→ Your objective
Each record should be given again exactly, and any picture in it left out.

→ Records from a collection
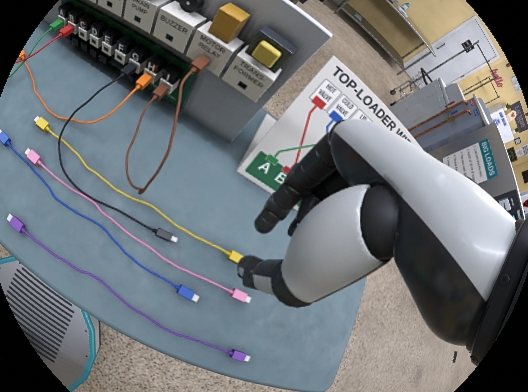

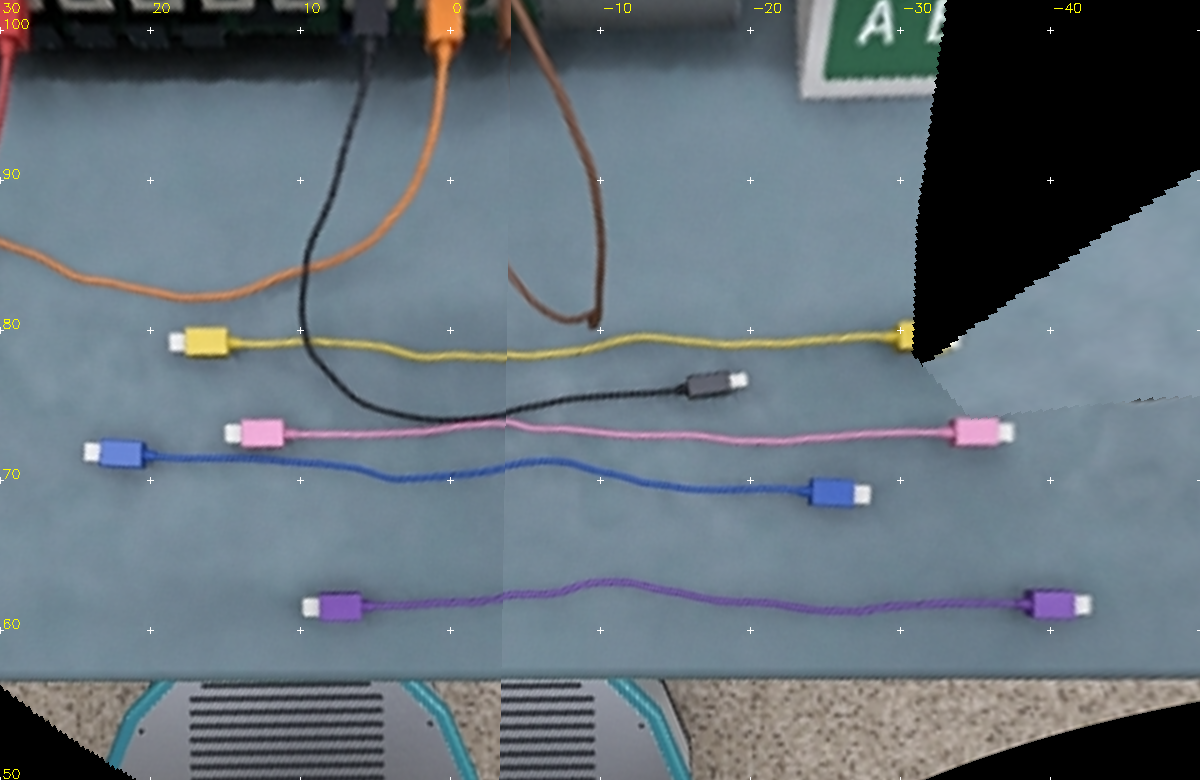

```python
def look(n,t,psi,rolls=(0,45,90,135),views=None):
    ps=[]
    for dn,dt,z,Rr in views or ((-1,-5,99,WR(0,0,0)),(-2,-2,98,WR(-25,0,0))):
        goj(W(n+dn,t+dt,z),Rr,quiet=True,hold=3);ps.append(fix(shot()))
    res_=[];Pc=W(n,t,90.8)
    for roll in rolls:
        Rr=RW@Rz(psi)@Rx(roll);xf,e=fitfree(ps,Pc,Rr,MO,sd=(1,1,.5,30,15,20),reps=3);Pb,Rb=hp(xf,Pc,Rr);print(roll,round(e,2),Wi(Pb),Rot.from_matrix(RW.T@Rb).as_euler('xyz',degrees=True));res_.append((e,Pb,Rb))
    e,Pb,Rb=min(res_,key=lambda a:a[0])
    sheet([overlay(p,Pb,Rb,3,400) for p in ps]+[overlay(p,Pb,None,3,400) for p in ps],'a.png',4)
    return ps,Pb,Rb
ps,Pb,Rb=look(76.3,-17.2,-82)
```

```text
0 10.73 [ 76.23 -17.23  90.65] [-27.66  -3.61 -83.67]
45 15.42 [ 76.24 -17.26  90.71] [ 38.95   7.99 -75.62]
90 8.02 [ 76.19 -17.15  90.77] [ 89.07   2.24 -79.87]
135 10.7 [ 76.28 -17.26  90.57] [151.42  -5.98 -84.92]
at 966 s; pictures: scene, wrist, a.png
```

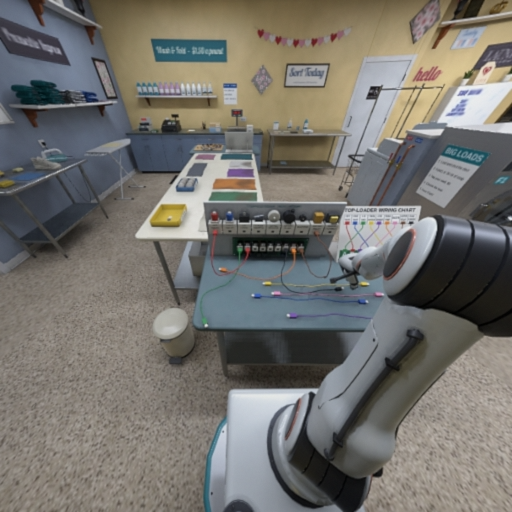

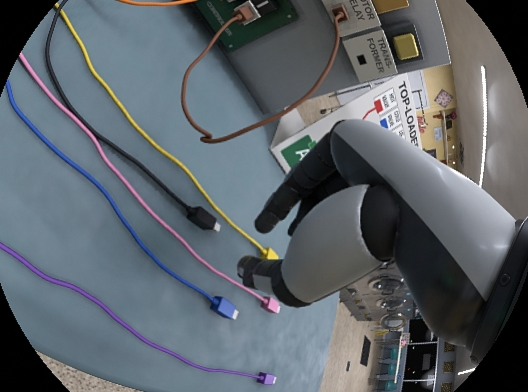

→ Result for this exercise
```python
def look(n,t,psi,rolls=(0,45,90,135),views=None):
    ps=[]
    for dn,dt,z,Rr in views or ((-1,-5,99,WR(0,0,0)),(-2,-2,98,WR(-25,0,0))):
        goj(W(n+dn,t+dt,z),Rr,quiet=True,hold=3);ps.append(fix(shot()))
    res_=[];Pc=W(n,t,90.8)
    for roll in rolls:
        Rr=RW@Rz(psi)@Rx(roll);xf,e=fitfree(ps,Pc,Rr,MO,sd=(1,1,.5,30,15,20),reps=3);Pb,Rb=hp(xf,Pc,Rr);print(roll,round(e,2),Wi(Pb),Rot.from_matrix(RW.T@Rb).as_euler('xyz',degrees=True));res_.append((e,Pb,Rb))
    e,Pb,Rb=min(res_,key=lambda a:a[0])
    sheet([overlay(p,Pb,Rb,3,400) for p in ps]+[overlay(p,Pb,None,3,400) for p in ps],'a.png',4)
    return ps,Pb,Rb
ps,Pb,Rb=look(76.3,-17.2,-82)
```

```text
0 10.73 [ 76.23 -17.23  90.65] [-27.66  -3.61 -83.67]
45 15.42 [ 76.24 -17.26  90.71] [ 38.95   7.99 -75.62]
90 8.02 [ 76.19 -17.15  90.77] [ 89.07   2.24 -79.87]
135 10.7 [ 76.28 -17.26  90.57] [151.42  -5.98 -84.92]
at 966 s; pictures: scene, wrist, a.png
```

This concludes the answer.